A former Ukip MEP will be sentenced today for fraudulently claiming almost £500,000 in European Parliament expenses.
Ashley Mote, 79, was convicted in May of 12 fraud-related offences and of using the gains to fund his court battles in the UK.
A jury at London's Southwark Crown Court found him guilty of four counts of obtaining a money transfer by deception, three of false accounting, two of fraud, and one each of acquiring criminal property, concealing criminal property and theft.
The offences took place between November 2004 and July 2010.
Mote, of Binsted, Hampshire, will appear at the same court on conditional bail for sentencing today.
Following his conviction, Mr Justice Stuart Smith said: ''He must appreciate that there is a very strong likelihood that a custodial sentence will follow.''
Mote submitted numerous false claims for parliamentary assistance allowance, which was supposed to be for work that organisations had carried out on his behalf.

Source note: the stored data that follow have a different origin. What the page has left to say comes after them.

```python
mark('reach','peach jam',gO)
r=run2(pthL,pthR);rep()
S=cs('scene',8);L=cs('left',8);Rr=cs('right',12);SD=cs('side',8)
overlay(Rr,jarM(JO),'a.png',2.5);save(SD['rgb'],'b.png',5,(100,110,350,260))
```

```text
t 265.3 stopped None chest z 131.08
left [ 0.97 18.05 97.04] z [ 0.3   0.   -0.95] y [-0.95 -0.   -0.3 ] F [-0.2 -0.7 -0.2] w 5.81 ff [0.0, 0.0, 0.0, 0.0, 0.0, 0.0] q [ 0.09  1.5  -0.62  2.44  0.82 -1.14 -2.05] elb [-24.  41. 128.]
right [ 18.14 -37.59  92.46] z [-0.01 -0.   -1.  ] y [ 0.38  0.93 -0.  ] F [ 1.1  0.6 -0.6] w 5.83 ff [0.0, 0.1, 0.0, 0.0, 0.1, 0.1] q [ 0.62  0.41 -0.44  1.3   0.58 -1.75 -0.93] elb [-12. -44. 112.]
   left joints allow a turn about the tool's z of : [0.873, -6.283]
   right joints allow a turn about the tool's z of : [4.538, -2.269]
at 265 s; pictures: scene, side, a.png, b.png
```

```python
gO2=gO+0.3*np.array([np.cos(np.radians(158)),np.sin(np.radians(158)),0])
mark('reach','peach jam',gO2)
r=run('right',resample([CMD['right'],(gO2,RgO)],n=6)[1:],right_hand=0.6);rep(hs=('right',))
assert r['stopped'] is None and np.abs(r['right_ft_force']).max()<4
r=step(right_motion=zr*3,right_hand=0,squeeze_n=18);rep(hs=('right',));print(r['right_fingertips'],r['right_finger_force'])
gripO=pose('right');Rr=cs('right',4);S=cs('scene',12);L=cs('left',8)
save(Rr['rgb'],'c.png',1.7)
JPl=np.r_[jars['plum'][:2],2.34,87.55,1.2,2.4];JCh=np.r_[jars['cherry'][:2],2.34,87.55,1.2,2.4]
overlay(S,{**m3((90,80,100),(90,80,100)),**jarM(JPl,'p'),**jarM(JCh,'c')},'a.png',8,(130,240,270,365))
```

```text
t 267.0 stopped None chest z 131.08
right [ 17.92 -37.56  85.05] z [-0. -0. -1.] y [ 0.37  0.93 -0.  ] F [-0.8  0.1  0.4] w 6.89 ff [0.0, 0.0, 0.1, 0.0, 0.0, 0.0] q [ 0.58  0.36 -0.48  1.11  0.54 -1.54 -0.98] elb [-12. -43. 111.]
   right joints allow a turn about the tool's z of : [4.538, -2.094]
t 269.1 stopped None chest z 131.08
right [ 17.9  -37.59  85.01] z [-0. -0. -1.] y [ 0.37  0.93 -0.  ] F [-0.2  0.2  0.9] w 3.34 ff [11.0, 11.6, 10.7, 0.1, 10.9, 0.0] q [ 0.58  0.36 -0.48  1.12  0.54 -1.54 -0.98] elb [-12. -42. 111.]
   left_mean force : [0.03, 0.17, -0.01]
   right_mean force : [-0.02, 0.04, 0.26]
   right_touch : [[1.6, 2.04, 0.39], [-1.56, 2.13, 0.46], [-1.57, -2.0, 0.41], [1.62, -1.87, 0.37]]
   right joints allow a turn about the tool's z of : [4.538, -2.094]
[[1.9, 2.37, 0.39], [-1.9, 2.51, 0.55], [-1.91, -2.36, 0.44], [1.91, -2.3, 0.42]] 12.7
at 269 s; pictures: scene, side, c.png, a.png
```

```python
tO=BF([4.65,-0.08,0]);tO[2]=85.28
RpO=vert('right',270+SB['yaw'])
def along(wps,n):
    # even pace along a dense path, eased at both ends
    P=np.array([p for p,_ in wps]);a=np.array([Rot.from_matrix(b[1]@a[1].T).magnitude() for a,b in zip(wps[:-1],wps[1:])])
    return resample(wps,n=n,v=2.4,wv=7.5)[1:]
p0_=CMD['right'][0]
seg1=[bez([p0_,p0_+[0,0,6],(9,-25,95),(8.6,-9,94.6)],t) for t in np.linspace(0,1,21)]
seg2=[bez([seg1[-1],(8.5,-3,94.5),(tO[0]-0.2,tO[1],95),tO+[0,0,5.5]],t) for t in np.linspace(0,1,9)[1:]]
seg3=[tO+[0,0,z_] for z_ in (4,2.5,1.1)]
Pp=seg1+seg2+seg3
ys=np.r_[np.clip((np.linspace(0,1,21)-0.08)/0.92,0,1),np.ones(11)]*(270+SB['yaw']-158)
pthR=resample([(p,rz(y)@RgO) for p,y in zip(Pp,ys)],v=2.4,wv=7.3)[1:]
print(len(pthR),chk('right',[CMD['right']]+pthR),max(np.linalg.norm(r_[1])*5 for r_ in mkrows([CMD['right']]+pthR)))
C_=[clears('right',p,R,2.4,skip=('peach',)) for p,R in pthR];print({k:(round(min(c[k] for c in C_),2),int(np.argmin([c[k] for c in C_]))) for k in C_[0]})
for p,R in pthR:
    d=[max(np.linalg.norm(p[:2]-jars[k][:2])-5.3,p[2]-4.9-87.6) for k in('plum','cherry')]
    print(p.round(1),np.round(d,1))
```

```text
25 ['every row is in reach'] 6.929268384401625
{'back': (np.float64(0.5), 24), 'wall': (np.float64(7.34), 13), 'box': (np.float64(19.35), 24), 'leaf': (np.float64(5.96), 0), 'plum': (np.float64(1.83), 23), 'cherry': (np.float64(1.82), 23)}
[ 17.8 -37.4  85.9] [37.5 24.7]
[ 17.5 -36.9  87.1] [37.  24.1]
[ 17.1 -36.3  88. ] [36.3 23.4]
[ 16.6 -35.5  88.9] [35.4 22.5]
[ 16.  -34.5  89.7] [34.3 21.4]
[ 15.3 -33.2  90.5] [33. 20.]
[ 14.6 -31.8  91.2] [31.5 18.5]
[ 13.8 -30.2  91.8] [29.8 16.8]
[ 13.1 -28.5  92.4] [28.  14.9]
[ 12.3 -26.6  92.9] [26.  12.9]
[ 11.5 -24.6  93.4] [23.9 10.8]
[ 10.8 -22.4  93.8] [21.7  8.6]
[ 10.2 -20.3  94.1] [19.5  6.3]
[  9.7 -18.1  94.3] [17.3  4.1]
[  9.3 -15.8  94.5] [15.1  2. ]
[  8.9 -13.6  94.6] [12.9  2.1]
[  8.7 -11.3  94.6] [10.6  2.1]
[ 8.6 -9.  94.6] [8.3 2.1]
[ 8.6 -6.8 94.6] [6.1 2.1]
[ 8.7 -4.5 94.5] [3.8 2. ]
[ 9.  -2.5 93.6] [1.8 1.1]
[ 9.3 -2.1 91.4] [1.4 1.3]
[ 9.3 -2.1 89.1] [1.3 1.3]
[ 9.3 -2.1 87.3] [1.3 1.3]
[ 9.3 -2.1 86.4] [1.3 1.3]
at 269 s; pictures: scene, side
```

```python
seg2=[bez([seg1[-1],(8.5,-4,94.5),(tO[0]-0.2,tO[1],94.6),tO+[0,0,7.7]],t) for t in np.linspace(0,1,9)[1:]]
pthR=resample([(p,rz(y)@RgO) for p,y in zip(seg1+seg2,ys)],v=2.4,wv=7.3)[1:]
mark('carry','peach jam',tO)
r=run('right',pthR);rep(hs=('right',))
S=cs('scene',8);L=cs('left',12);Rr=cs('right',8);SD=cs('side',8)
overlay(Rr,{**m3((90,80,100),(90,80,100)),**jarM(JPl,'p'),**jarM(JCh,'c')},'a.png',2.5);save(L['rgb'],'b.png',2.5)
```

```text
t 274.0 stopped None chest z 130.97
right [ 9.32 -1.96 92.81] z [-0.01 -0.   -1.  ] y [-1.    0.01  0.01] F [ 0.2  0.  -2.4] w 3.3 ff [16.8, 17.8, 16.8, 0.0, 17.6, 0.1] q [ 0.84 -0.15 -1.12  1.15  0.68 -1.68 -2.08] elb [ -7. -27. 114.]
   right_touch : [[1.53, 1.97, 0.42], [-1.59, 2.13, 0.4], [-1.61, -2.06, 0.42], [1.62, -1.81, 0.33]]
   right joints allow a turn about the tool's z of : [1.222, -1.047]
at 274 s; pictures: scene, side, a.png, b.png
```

He dishonestly obtained approximately 355,000 euro and £184,000 of allowances to which he was not entitled.
Between 2004, when he was elected MEP, and 2009, he claimed a total of £750,000 in parliamentary assistance allowance - taking into account his legitimate claims and fraudulent activity.
Mote was elected as a Ukip MEP for South East England in 2004, but shortly before he took up his seat he was thrown out of Nigel Farage's party because he was being prosecuted by the Department for Work and Pensions for benefit fraud.
He sat as an independent MEP until 2009, when he decided not to stand for re-election.